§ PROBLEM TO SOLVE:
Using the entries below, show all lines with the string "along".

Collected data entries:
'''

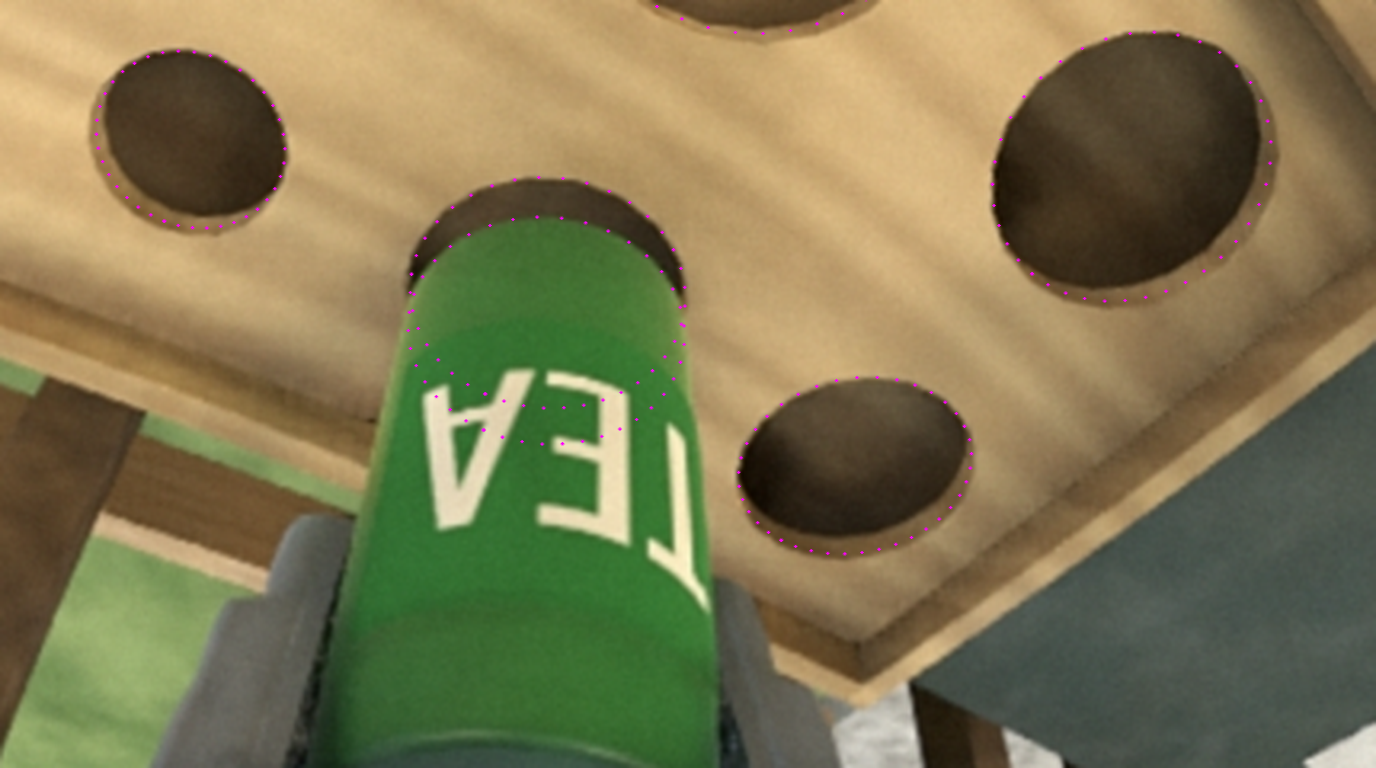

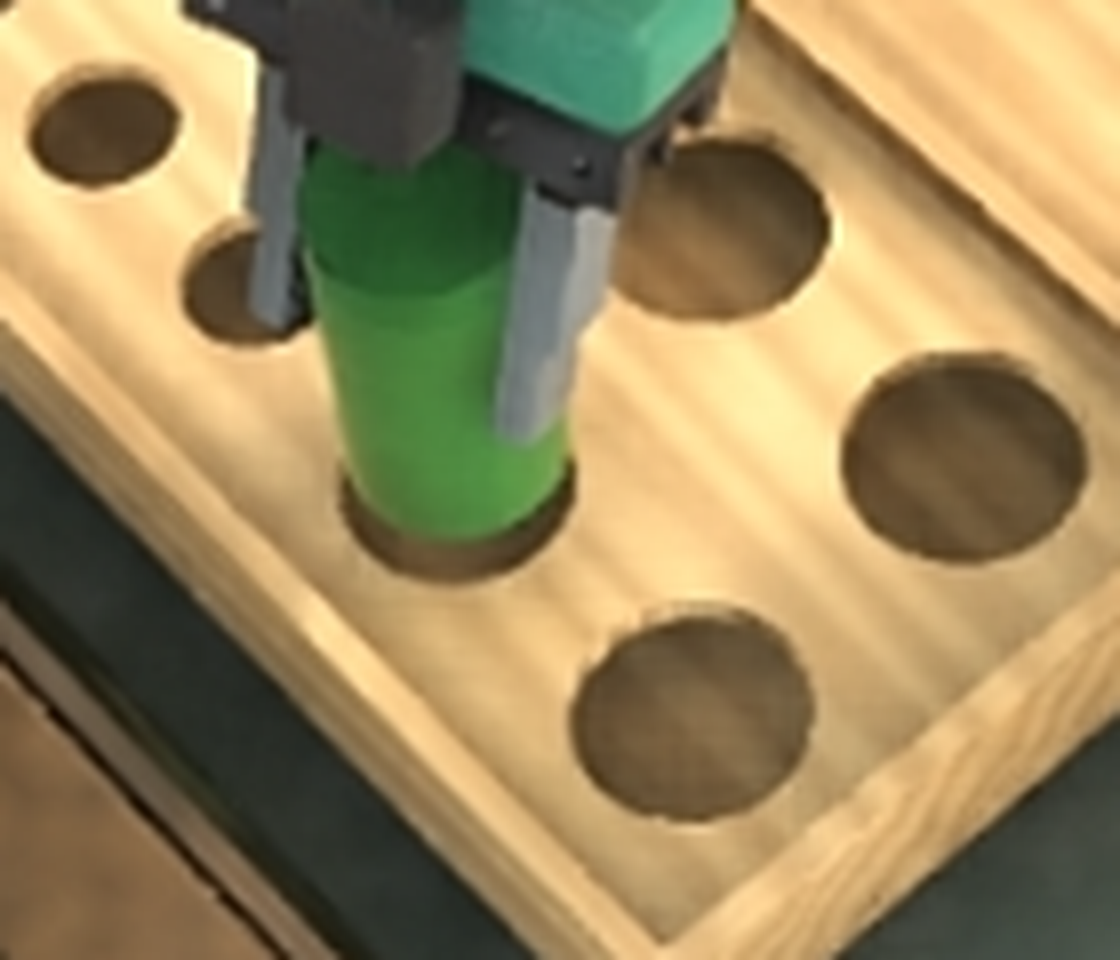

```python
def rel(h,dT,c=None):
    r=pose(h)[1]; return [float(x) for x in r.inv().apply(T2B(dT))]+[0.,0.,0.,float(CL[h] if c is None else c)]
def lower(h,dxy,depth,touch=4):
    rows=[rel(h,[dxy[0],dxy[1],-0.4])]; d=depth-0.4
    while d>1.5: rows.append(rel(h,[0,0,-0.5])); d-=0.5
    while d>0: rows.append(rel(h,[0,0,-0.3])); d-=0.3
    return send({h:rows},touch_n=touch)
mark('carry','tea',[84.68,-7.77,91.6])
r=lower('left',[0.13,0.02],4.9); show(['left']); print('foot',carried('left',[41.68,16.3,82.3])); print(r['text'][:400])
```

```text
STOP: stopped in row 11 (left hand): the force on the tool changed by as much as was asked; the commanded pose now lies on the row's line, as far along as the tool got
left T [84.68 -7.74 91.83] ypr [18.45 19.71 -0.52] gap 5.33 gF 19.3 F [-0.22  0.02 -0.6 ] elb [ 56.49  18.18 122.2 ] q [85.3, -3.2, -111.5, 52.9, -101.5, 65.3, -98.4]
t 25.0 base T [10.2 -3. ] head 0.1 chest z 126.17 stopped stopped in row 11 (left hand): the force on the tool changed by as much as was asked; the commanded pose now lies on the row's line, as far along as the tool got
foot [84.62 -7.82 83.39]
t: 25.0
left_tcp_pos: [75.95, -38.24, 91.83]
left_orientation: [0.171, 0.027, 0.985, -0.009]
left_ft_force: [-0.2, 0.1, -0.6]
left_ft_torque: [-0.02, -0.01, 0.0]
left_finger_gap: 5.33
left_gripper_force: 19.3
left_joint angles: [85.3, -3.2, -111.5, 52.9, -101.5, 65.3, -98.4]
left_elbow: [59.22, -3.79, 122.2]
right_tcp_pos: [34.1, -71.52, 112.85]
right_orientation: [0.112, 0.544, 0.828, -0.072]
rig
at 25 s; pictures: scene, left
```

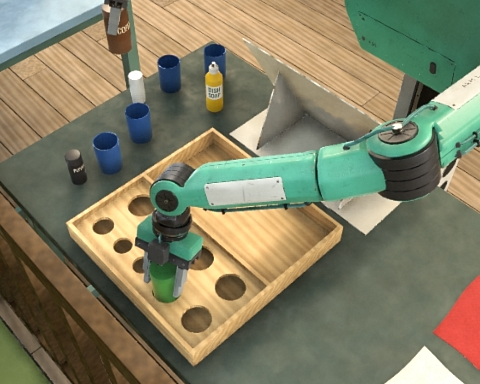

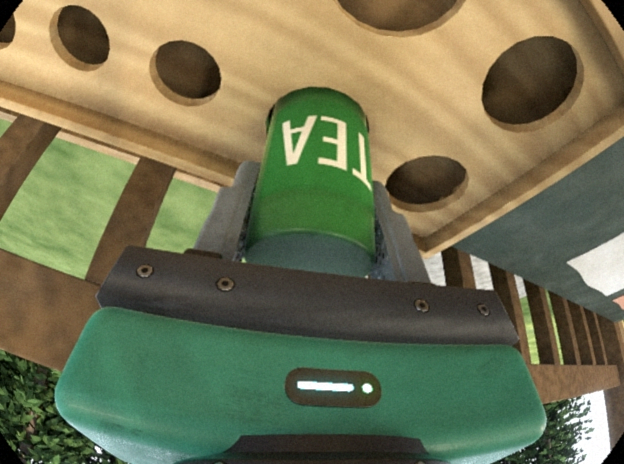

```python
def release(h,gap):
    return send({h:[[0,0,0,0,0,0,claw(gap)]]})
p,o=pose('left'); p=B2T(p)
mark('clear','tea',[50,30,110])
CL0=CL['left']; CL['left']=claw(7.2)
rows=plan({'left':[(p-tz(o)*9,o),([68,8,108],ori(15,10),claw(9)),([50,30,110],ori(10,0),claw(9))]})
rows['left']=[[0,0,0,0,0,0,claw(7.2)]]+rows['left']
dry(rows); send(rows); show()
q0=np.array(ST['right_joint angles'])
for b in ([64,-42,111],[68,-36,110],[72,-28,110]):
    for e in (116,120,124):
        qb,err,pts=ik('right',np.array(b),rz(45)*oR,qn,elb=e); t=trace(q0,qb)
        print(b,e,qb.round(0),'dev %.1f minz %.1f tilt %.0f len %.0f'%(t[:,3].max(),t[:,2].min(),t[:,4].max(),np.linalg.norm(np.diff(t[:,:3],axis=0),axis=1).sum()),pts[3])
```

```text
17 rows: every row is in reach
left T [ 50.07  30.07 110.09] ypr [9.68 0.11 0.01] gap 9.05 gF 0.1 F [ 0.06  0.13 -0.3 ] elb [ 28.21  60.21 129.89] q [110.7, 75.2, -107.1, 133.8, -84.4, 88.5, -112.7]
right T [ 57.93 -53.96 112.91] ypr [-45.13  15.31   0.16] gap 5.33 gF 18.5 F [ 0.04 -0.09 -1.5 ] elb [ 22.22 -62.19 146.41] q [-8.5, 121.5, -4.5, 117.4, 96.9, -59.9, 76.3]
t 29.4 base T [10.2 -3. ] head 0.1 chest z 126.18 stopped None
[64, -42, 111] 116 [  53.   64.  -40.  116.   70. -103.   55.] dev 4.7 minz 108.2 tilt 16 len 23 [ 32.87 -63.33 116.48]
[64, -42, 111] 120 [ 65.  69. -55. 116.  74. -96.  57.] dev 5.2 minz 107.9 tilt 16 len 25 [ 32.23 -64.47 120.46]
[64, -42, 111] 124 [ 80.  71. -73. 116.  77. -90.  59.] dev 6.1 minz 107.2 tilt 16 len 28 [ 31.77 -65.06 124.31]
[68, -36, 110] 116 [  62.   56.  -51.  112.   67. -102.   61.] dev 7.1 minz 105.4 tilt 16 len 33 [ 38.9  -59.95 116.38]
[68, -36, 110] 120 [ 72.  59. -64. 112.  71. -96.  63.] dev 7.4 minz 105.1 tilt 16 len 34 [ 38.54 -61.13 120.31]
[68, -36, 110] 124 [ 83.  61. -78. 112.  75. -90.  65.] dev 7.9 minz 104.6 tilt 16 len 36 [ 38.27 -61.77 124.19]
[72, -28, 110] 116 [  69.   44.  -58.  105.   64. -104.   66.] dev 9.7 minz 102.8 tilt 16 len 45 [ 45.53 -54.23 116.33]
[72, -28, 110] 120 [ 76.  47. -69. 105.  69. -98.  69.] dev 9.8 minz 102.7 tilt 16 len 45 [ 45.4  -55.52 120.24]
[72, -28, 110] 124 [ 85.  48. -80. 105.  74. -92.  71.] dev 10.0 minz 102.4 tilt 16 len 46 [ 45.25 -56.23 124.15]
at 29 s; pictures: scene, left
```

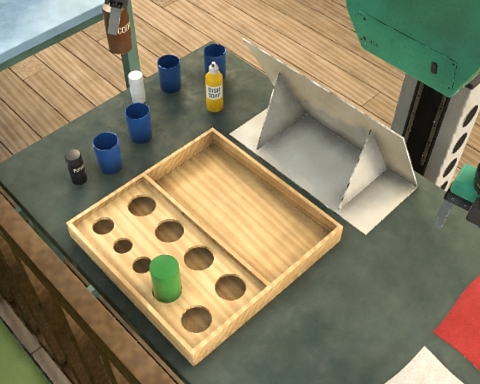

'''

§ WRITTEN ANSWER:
STOP: stopped in row 11 (left hand): the force on the tool changed by as much as was asked; the commanded pose now lies on the row's line, as far along as the tool got
t 25.0 base T [10.2 -3. ] head 0.1 chest z 126.17 stopped stopped in row 11 (left hand): the force on the tool changed by as much as was asked; the commanded pose now lies on the row's line, as far along as the tool got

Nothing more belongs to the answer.